Unintended, mistimed, and unwanted pregnancies are realities faced by women in all countries and all cultures. In contrast to the similarity of the underlying issues that touch all women, the options women have to act on the decision not to continue a pregnancy vary widely from country to country. 

An estimated 46 million abortions occur globally each year and about half of these are unsafe abortions, defined as a procedure performed by a person who lacks the necessary skills or in an environment that is unhygienic.  Complications of unsafe abortion contribute 13% of maternal mortality worldwide with wide regional variation.  In some areas, complications of abortion are the leading killer of women of reproductive age.
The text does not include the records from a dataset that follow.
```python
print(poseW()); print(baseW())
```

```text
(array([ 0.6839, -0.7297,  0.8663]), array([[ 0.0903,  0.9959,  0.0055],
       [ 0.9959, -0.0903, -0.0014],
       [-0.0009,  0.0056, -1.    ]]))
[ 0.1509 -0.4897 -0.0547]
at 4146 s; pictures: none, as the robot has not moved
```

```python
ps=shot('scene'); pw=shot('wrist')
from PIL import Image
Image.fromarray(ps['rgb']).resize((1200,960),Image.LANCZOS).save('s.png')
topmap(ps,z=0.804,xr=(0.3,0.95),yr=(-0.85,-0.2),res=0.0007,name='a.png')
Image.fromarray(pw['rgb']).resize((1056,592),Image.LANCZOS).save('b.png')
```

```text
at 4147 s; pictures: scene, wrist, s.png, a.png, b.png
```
The toll of lack of access to abortion, counted in loss of women’s lives, is borne disproportionately by women who are poor, who live in the developing world, and who live in countries where women’s right to determine the number and spacing of children is not fully recognized and upheld.  In countries where abortion is legal on request and where health systems take measures to ensure that safe services are available and accessible, abortion is a very safe procedure. In stark contrast, where there are few legal grounds for abortion, and where health systems have not taken measures to ensure that abortion is safe and accessible, maternal mortality from abortion tends to be very high.
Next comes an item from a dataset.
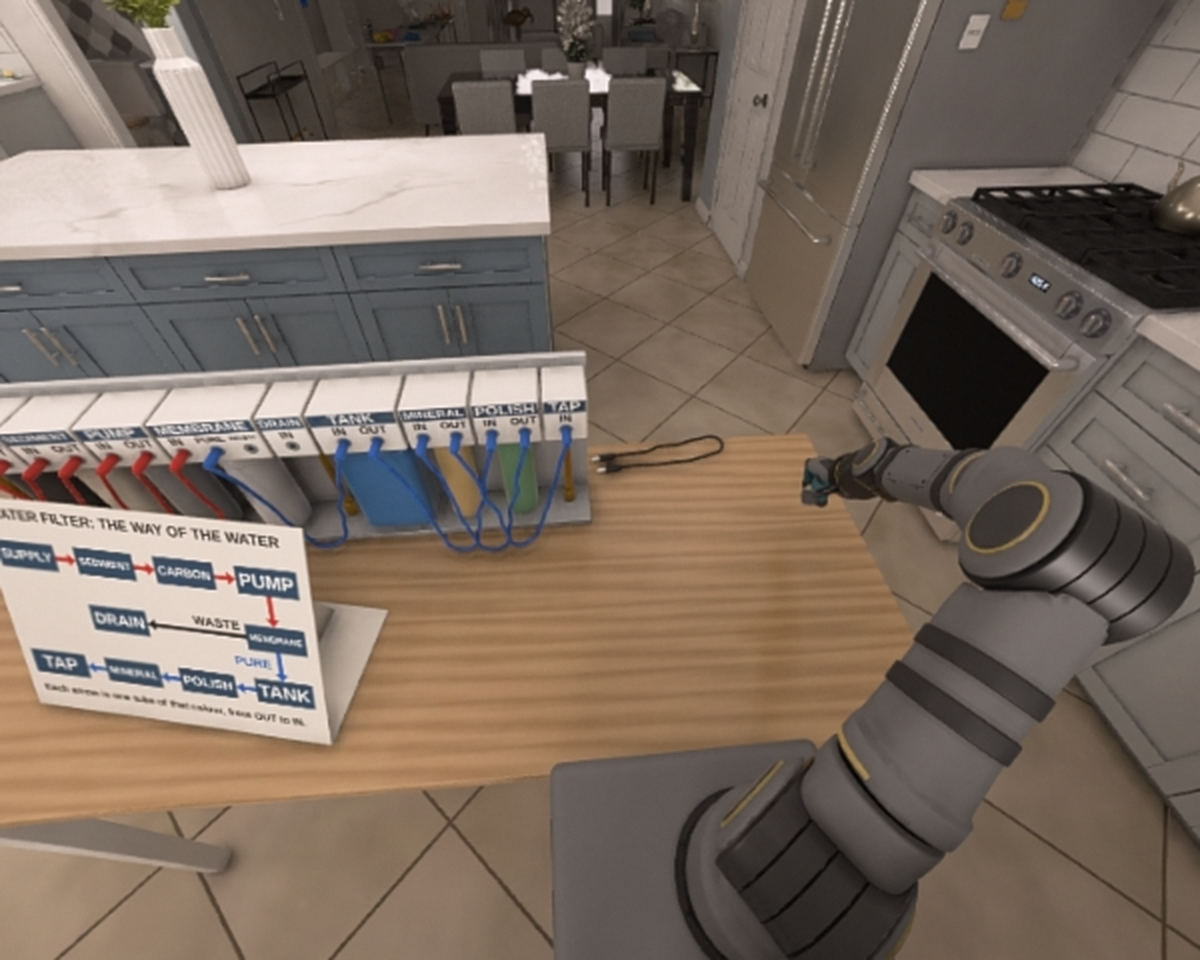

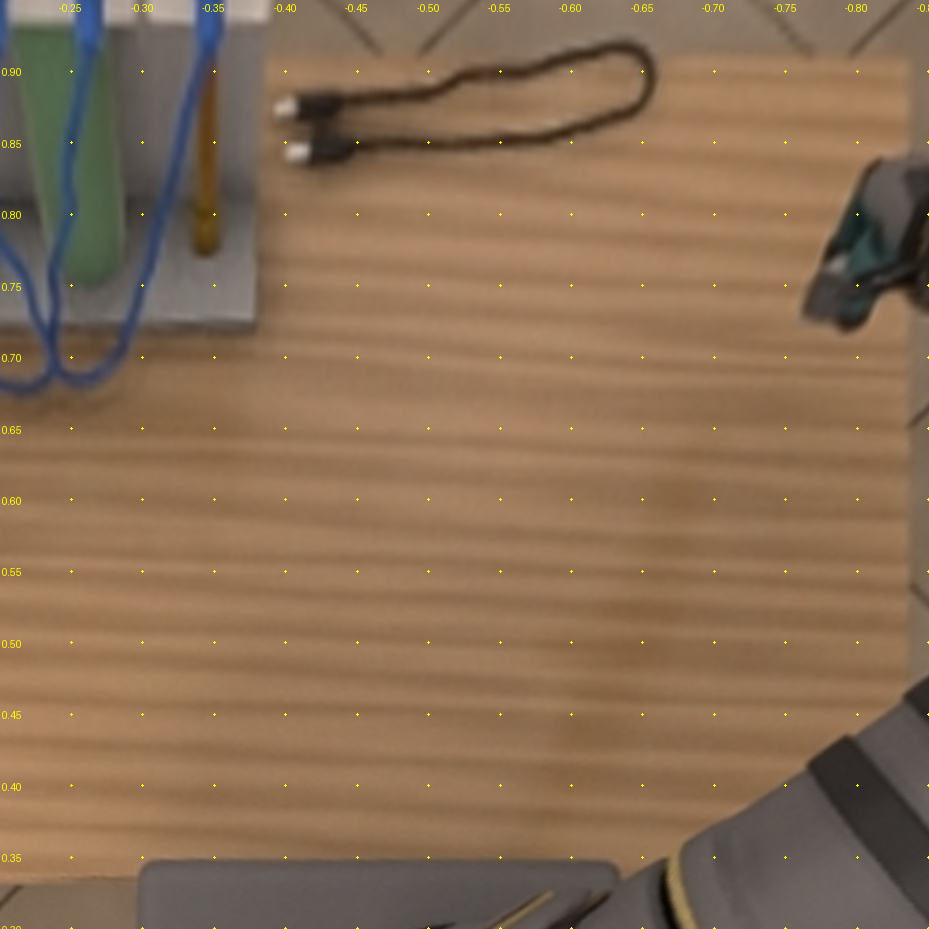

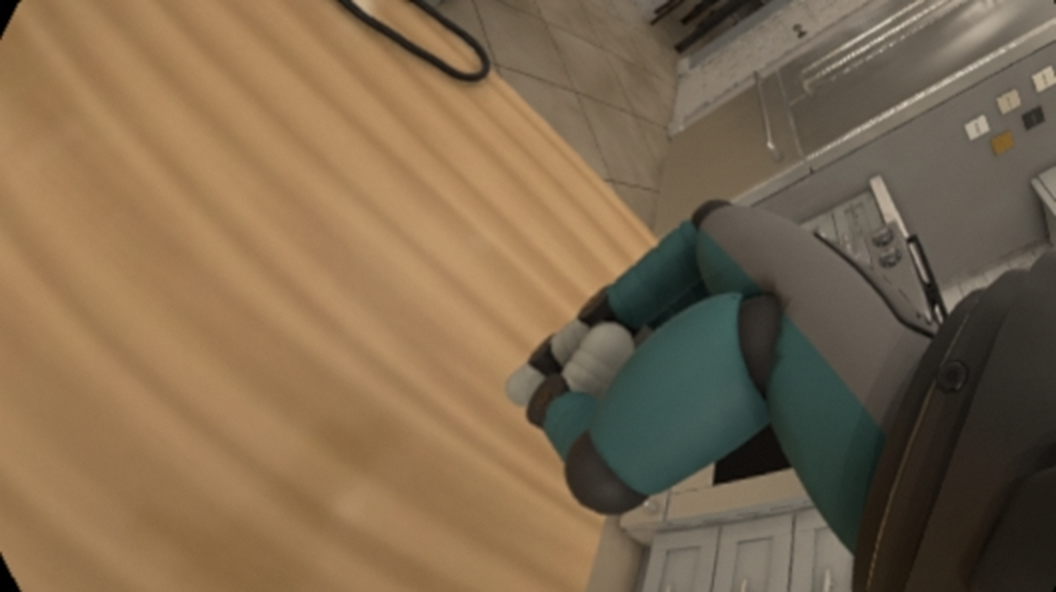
The law of almost every country on earth permits abortion in at least some circumstances.   Some of the most common grounds on which abortion is legally permitted include:  to save a woman’s life, to preserve her health (physical or mental), in situations of rape or incest, for economic or social reasons, when there is fetal impairment, or on request. Wherever there are legal grounds for abortion, all women have a right to use abortion services to the full extent of the law.  Further, the country has an obligation to make abortions that are permissible by law available and to ensure that the process to obtain an abortion is not unduly burdensome.  In too many circumstances where a safe abortion is a legal right, women risk their lives and many die because the obligation has not been met.  Even where women may not die, tremendous injustices are done to women in withholding care. For example, there are many reports of young girls who were raped and who had a legal right to abortion, yet suffered demeaning, humiliating treatment in seeking an abortion, and were still denied the legal abortion.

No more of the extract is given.